The beauty of all this technology, according to Lynn, is that once Scott is set up, he is “independent from the rest of us.” The Wadsworth BCI has not only enabled him to continue his work—directing research, writing grant proposals, and supervising funded grants—but to regain a piece of his dignity. “I hate being helpless and when other people put words in my mouth,” Mackler “told” Pelley.  

Not that the Wadsworth BCI is perfect. “It is slow and an incredibly awkward way of communicating,” admits Vaughan. “Scott gets frustrated with it, as we do, and we are working on making it faster.” Using his eyes, it takes Scott about six months to write a grant application, of which 70 to 80 percent receive funding, according to his longtime research associate Korutla. Scott recently told Vaughan that he had just completed another one.
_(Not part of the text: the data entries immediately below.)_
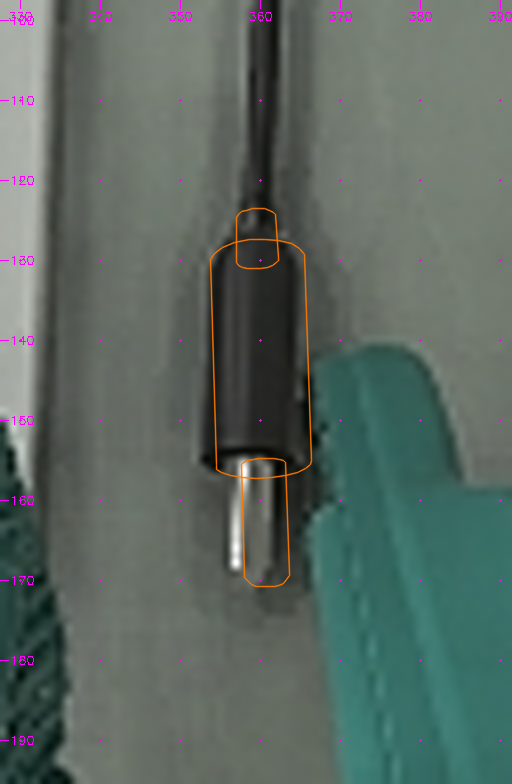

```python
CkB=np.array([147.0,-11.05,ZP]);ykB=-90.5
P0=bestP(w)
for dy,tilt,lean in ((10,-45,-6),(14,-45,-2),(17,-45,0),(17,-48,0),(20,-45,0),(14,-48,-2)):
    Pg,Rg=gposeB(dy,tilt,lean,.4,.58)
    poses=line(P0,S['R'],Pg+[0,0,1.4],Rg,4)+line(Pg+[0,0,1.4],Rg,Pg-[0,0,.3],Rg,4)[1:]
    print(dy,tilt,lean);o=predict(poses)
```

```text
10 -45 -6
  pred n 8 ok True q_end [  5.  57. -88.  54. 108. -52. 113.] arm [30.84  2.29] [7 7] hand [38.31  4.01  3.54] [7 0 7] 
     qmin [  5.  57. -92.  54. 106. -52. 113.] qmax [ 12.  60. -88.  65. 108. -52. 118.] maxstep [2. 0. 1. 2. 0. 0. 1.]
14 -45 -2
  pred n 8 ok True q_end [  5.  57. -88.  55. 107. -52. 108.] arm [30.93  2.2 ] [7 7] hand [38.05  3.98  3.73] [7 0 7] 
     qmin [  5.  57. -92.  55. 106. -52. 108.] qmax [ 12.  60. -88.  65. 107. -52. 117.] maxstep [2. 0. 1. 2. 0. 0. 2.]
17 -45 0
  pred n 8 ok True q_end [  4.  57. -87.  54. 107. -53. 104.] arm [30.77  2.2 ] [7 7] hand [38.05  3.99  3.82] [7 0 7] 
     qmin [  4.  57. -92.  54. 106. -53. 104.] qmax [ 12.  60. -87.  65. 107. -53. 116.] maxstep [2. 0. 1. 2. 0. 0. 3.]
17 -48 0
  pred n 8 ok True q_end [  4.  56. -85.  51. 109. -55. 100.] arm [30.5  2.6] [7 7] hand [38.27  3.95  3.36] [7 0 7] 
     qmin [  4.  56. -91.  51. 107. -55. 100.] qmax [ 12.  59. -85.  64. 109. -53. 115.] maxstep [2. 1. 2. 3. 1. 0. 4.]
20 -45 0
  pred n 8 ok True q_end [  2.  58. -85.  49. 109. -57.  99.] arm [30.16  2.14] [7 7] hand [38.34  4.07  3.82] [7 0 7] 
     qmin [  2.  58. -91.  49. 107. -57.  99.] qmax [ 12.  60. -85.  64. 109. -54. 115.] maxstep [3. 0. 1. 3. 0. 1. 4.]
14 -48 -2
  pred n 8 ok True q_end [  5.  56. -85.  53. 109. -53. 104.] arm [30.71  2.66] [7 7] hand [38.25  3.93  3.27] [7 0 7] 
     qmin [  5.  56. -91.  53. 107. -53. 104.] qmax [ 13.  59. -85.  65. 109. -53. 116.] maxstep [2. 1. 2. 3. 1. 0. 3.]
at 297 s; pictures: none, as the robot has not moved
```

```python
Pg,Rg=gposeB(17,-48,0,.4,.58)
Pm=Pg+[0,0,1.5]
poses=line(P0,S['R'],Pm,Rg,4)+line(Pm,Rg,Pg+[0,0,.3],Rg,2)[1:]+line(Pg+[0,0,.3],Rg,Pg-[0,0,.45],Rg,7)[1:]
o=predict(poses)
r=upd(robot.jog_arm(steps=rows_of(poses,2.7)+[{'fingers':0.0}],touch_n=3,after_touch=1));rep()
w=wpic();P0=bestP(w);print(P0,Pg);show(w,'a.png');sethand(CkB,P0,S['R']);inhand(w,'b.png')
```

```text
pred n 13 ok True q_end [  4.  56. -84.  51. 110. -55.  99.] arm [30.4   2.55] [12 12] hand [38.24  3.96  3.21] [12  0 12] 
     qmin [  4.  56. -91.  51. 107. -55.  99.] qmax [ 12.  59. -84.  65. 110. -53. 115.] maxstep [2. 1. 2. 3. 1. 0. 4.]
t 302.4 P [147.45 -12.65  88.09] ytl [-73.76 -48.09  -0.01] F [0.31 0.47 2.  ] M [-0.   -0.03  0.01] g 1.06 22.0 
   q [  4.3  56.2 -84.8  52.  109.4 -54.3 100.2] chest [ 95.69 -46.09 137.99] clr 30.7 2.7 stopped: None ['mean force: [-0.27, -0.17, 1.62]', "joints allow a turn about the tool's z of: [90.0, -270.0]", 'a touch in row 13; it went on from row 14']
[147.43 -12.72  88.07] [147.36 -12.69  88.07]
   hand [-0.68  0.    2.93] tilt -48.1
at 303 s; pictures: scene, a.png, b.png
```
The Macklers are the first to admit their situation is rare, not only because of their access to quality caregivers from Lynn’s students, but also because of their financial situation. Since Scott is a participant in an ongoing feasibility study, Wadsworth provides him with the BCI system that normally costs about $5,000 free of charge. Scott’s generous health and disability insurance covers many of his expenses, and the National Institutes of Health, one of his major funders, makes additional funds available for investigators who develop disabilities. “NIH pays Dana as a disability supplement,” Scott reports via email. According to Harvey Mackler, it costs about $250,000 annually to keep a patient at Scott’s stage alive. “The amount of care-giving alone is absolutely staggering,” he elaborates. “I honestly don’t know how a normal family can do this.”

As a successful, two-career professional couple, the Macklers have ample personal resources, and Scott was reluctant to become a “poster child” for funding ALS research endeavors, believing that a cure was more likely to come from advances in basic science than from ALS-specific research. But he was also aware that his situation put him in a special position to help make the technology available to others. He has allowed himself to be “exploited,” as Harvey puts it, to raise funds for the Scott A. Mackler, M.D., Ph.D. Assistive Technology Program. The only one of its kind in the country, the program provides technological equipment to ALS patients to improve their quality of life. It loans out communication devices such as computers with voice output; control units for hands-free access to TVs, VCRs, and CD players; and remote door-chimes to call for help.

The chief vehicle for fundraising is the Scott Mackler 5K Run/Walk, held annually since 2000 with the help of the Temple Beth El community in Newark, Delaware, as well as Scott’s friends and his brother Harvey, who is president of GEMPIRE, a company that makes promotional jewelry and other products. The event attracts over 500 participants each year, including competitive runners and walkers from as far away as Florida, and has raised more than $1 million. Because of the program, says Lynn, “There has never been an ALS patient in the greater Philadelphia chapter’s area that has gone without communicative technology. We are very lucky that we are able to do this.”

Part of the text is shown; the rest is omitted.